What deductions can I take as an owner of rental property in Spain?
March 21, 2023

Non-resident property owners who earn rental income from their property in Spain must file a tax return in Spain, regardless of how that income is taxed in their home country. The Spanish Tax Agency (Agencia Tributaria) requires the submission of Form 210, the tax return for non-residents’ income tax.
Until 2023, rental income had to be declared quarterly, with deadlines on 20 April, 20 July, 20 October, and 20 January (of the following year), each covering the previous quarter.
However, starting from the 2024 tax year, the declaration of rental income will shift to an annual basis, with a single filing period between 1 and 20 January of the following year.
Who can deduct expenses?
Through Form 210, non-residents report both their rental income and eligible expenses. But not everyone can deduct costs.
Only tax residents of EU countries, Iceland, Norway, and Liechtenstein are entitled to offset expenses against their rental income.
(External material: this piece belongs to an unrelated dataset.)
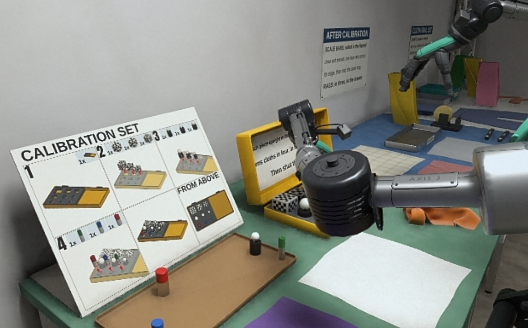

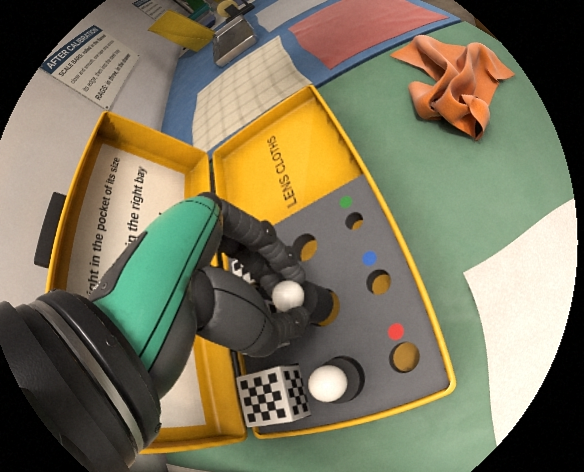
Non-residents from other countries (such as the UK, the U.S., or Switzerland) must declare their gross rental income and are not allowed to deduct expenses.
That said, this distinction may soon change. A recent ruling by the Spanish National Court has challenged the unequal treatment between EU and non-EU property owners, opening the door for potential future alignment of tax rights. While no official change has yet been implemented, the decision represents an important legal development to watch.
Deductible expenses for eligible taxpayers
If you qualify to deduct costs (EU, Iceland, Norway, or Liechtenstein), the following eight categories of expenses can be claimed:
- Property-related expenses: local property taxes (IBI or rubbish collection fee), community fees, or house insurance premiums.
- Utility bills: Expenses related to water, gas, electricity, and other utilities can also be deducted from rental income if the property owner bears them.
- Maintenance costs: Costs incurred to maintain the property, including repairs and cleaning, can also be deducted. In this regard, it has to be noted that the purchase of furniture can only be deducted via depreciation at the rate of 10% per annum (2.5% per quarter).
- Mortgage interest: Non-residents who have a mortgage on the Spanish property are allowed to deduct the interest paid on their mortgage from their rental income.
- Property management fees: If a non-resident hires a property management company to manage the property, the fees paid to the company can be deducted.
- Advertising and marketing expenses: Costs incurred to advertise and market the property to potential tenants can also be deducted.
- Legal and accounting fees: Fees paid to legal and accounting professionals to assist with the rental of the property can be deducted.
- Depreciation: Non-residents are allowed to deduct the depreciation of the property over time. The depreciation cost for rental property is calculated as 3% of the greater of the purchase price or the cadastral value of the property. In both cases excluding the plot value.
Proportional deductions and record keeping
Many expenses can only be deducted proportionally based on the number of days the property was rented out.
For example, if your property was rented for 120 days in the year, you can only claim 120/365 of the annual property tax, community fees, utilities, or depreciation costs.
Keeping accurate records of your rental income, expenses, and rental periods is essential to ensure the correct calculation of deductible expenses.